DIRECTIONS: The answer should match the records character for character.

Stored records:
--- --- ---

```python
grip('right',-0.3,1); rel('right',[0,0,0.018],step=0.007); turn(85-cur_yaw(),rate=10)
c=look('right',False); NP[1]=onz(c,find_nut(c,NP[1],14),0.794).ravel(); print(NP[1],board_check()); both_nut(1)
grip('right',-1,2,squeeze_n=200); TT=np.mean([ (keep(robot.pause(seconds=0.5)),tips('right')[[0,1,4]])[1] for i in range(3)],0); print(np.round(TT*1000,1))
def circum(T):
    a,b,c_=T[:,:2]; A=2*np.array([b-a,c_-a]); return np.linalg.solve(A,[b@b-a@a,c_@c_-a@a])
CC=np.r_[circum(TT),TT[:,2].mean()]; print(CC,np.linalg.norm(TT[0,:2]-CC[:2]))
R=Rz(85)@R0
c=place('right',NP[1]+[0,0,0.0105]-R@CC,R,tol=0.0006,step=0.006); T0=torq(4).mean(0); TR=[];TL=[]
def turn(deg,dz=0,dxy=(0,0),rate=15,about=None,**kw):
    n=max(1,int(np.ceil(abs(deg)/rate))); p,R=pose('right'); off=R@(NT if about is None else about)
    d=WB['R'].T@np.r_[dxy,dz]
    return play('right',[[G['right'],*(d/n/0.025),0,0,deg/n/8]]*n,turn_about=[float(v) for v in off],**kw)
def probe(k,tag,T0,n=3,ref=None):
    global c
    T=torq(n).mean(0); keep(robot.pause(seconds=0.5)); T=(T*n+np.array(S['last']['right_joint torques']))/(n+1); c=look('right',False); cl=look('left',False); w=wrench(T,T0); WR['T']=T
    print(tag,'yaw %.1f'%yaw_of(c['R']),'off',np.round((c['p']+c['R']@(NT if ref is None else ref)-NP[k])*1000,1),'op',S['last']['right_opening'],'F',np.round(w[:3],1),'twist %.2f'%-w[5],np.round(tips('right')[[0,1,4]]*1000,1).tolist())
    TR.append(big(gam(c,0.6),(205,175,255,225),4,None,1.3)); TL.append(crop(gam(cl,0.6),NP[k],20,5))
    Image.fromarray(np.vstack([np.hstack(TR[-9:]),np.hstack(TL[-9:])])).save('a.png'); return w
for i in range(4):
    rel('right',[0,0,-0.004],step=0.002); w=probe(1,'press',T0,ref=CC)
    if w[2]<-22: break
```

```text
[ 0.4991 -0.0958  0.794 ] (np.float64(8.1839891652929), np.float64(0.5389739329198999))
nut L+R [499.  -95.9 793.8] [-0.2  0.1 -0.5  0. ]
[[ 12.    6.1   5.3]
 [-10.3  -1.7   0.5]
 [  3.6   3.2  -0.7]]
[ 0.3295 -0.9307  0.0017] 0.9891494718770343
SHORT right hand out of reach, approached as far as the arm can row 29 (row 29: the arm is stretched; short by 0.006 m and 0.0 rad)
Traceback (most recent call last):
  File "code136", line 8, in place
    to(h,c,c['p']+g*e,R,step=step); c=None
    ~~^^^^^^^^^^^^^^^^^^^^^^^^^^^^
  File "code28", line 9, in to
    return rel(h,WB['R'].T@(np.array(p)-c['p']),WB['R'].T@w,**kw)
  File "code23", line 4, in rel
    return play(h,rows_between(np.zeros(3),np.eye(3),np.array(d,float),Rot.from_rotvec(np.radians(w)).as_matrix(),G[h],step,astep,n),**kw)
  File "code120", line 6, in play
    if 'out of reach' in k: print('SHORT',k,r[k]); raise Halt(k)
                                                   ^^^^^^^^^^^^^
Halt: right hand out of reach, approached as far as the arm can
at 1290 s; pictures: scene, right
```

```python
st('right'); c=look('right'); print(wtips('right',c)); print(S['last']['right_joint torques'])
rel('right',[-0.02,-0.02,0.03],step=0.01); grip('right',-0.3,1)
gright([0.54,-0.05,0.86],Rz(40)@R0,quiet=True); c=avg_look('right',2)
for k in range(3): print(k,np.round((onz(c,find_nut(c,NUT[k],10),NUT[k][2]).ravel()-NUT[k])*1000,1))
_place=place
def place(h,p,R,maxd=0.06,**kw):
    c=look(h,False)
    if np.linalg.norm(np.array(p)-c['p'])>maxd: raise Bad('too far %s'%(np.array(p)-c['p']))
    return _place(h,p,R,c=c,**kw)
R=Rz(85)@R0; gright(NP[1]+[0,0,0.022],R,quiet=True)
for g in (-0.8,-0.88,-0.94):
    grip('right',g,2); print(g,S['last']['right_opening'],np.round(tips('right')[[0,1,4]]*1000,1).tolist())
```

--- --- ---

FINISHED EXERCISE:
```python
grip('right',-0.3,1); rel('right',[0,0,0.018],step=0.007); turn(85-cur_yaw(),rate=10)
c=look('right',False); NP[1]=onz(c,find_nut(c,NP[1],14),0.794).ravel(); print(NP[1],board_check()); both_nut(1)
grip('right',-1,2,squeeze_n=200); TT=np.mean([ (keep(robot.pause(seconds=0.5)),tips('right')[[0,1,4]])[1] for i in range(3)],0); print(np.round(TT*1000,1))
def circum(T):
    a,b,c_=T[:,:2]; A=2*np.array([b-a,c_-a]); return np.linalg.solve(A,[b@b-a@a,c_@c_-a@a])
CC=np.r_[circum(TT),TT[:,2].mean()]; print(CC,np.linalg.norm(TT[0,:2]-CC[:2]))
R=Rz(85)@R0
c=place('right',NP[1]+[0,0,0.0105]-R@CC,R,tol=0.0006,step=0.006); T0=torq(4).mean(0); TR=[];TL=[]
def turn(deg,dz=0,dxy=(0,0),rate=15,about=None,**kw):
    n=max(1,int(np.ceil(abs(deg)/rate))); p,R=pose('right'); off=R@(NT if about is None else about)
    d=WB['R'].T@np.r_[dxy,dz]
    return play('right',[[G['right'],*(d/n/0.025),0,0,deg/n/8]]*n,turn_about=[float(v) for v in off],**kw)
def probe(k,tag,T0,n=3,ref=None):
    global c
    T=torq(n).mean(0); keep(robot.pause(seconds=0.5)); T=(T*n+np.array(S['last']['right_joint torques']))/(n+1); c=look('right',False); cl=look('left',False); w=wrench(T,T0); WR['T']=T
    print(tag,'yaw %.1f'%yaw_of(c['R']),'off',np.round((c['p']+c['R']@(NT if ref is None else ref)-NP[k])*1000,1),'op',S['last']['right_opening'],'F',np.round(w[:3],1),'twist %.2f'%-w[5],np.round(tips('right')[[0,1,4]]*1000,1).tolist())
    TR.append(big(gam(c,0.6),(205,175,255,225),4,None,1.3)); TL.append(crop(gam(cl,0.6),NP[k],20,5))
    Image.fromarray(np.vstack([np.hstack(TR[-9:]),np.hstack(TL[-9:])])).save('a.png'); return w
for i in range(4):
    rel('right',[0,0,-0.004],step=0.002); w=probe(1,'press',T0,ref=CC)
    if w[2]<-22: break
```

```text
[ 0.4991 -0.0958  0.794 ] (np.float64(8.1839891652929), np.float64(0.5389739329198999))
nut L+R [499.  -95.9 793.8] [-0.2  0.1 -0.5  0. ]
[[ 12.    6.1   5.3]
 [-10.3  -1.7   0.5]
 [  3.6   3.2  -0.7]]
[ 0.3295 -0.9307  0.0017] 0.9891494718770343
SHORT right hand out of reach, approached as far as the arm can row 29 (row 29: the arm is stretched; short by 0.006 m and 0.0 rad)
Traceback (most recent call last):
  File "code136", line 8, in place
    to(h,c,c['p']+g*e,R,step=step); c=None
    ~~^^^^^^^^^^^^^^^^^^^^^^^^^^^^
  File "code28", line 9, in to
    return rel(h,WB['R'].T@(np.array(p)-c['p']),WB['R'].T@w,**kw)
  File "code23", line 4, in rel
    return play(h,rows_between(np.zeros(3),np.eye(3),np.array(d,float),Rot.from_rotvec(np.radians(w)).as_matrix(),G[h],step,astep,n),**kw)
  File "code120", line 6, in play
    if 'out of reach' in k: print('SHORT',k,r[k]); raise Halt(k)
                                                   ^^^^^^^^^^^^^
Halt: right hand out of reach, approached as far as the arm can
at 1290 s; pictures: scene, right
```

```python
st('right'); c=look('right'); print(wtips('right',c)); print(S['last']['right_joint torques'])
rel('right',[-0.02,-0.02,0.03],step=0.01); grip('right',-0.3,1)
gright([0.54,-0.05,0.86],Rz(40)@R0,quiet=True); c=avg_look('right',2)
for k in range(3): print(k,np.round((onz(c,find_nut(c,NUT[k],10),NUT[k][2]).ravel()-NUT[k])*1000,1))
_place=place
def place(h,p,R,maxd=0.06,**kw):
    c=look(h,False)
    if np.linalg.norm(np.array(p)-c['p'])>maxd: raise Bad('too far %s'%(np.array(p)-c['p']))
    return _place(h,p,R,c=c,**kw)
R=Rz(85)@R0; gright(NP[1]+[0,0,0.022],R,quiet=True)
for g in (-0.8,-0.88,-0.94):
    grip('right',g,2); print(g,S['last']['right_opening'],np.round(tips('right')[[0,1,4]]*1000,1).tolist())
```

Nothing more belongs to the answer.